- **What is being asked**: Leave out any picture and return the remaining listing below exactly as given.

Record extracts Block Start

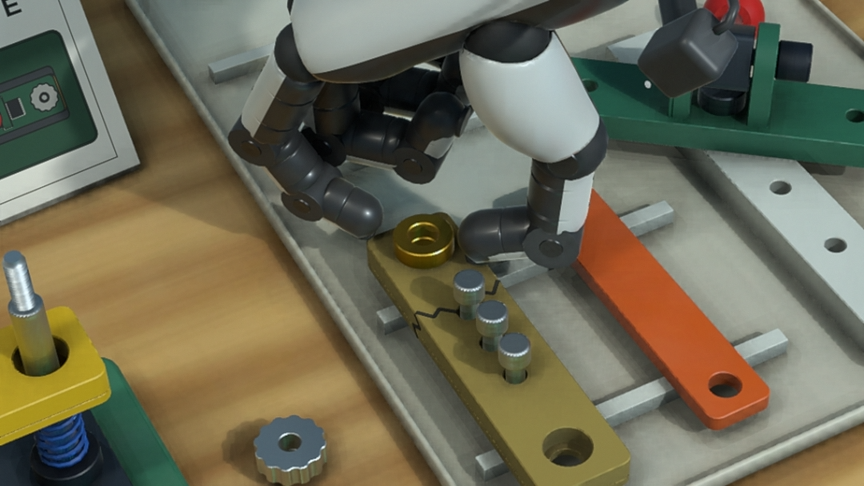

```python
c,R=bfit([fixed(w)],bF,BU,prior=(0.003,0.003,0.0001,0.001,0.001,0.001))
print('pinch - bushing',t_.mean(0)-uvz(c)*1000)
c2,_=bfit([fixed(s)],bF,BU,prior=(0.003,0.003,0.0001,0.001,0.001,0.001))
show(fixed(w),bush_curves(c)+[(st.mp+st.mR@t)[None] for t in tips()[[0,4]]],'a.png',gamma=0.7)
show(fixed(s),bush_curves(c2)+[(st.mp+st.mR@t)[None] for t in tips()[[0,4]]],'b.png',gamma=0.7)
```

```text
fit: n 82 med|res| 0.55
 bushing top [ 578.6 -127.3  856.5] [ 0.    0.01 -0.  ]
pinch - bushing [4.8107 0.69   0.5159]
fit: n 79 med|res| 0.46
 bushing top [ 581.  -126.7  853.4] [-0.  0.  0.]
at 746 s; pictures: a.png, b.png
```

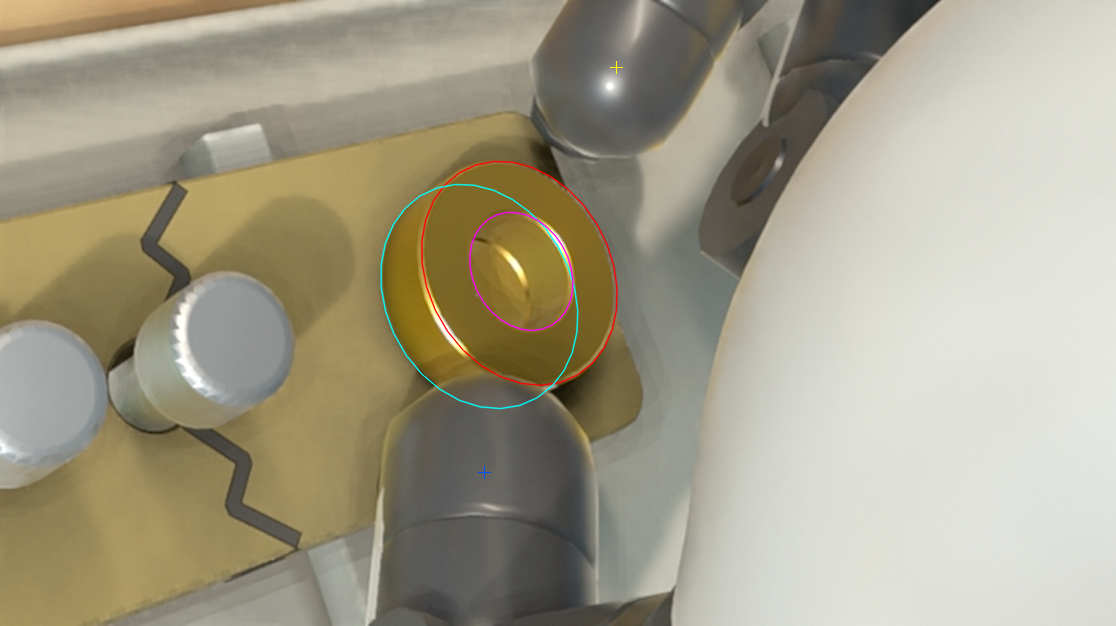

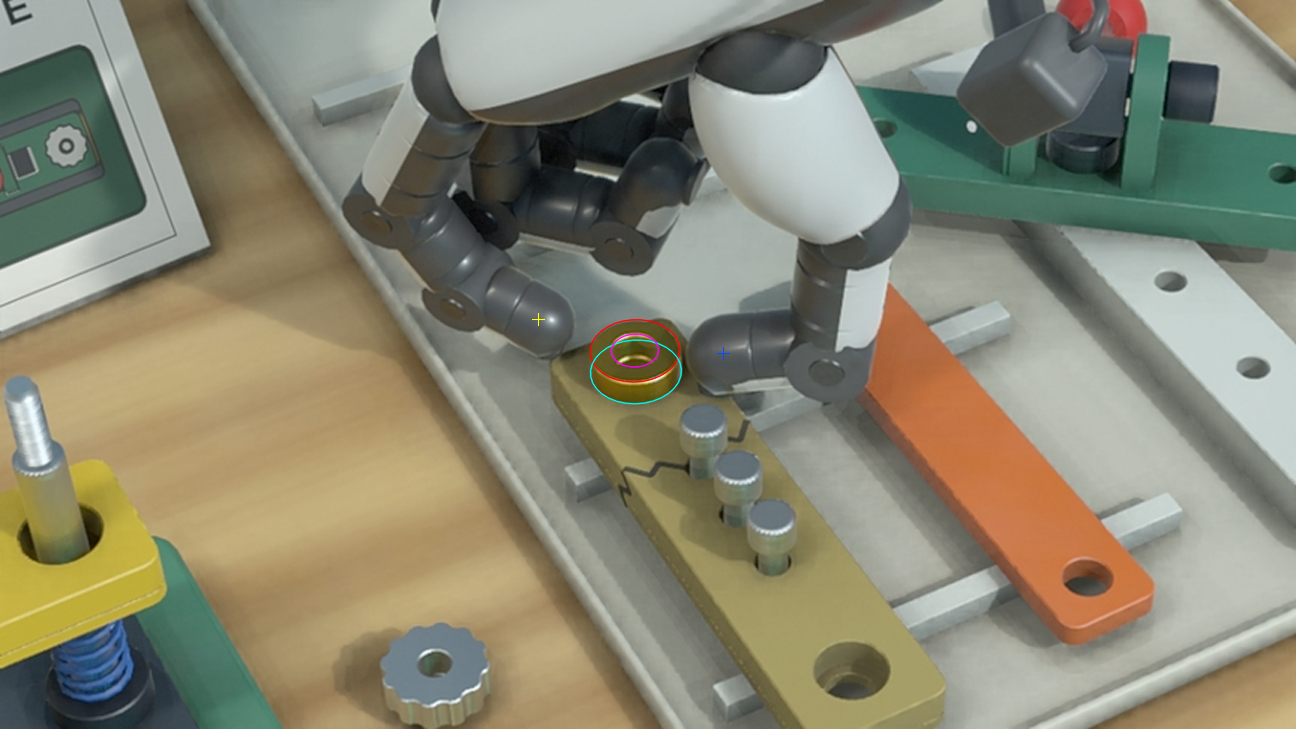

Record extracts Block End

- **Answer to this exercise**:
```python
c,R=bfit([fixed(w)],bF,BU,prior=(0.003,0.003,0.0001,0.001,0.001,0.001))
print('pinch - bushing',t_.mean(0)-uvz(c)*1000)
c2,_=bfit([fixed(s)],bF,BU,prior=(0.003,0.003,0.0001,0.001,0.001,0.001))
show(fixed(w),bush_curves(c)+[(st.mp+st.mR@t)[None] for t in tips()[[0,4]]],'a.png',gamma=0.7)
show(fixed(s),bush_curves(c2)+[(st.mp+st.mR@t)[None] for t in tips()[[0,4]]],'b.png',gamma=0.7)
```

```text
fit: n 82 med|res| 0.55
 bushing top [ 578.6 -127.3  856.5] [ 0.    0.01 -0.  ]
pinch - bushing [4.8107 0.69   0.5159]
fit: n 79 med|res| 0.46
 bushing top [ 581.  -126.7  853.4] [-0.  0.  0.]
at 746 s; pictures: a.png, b.png
```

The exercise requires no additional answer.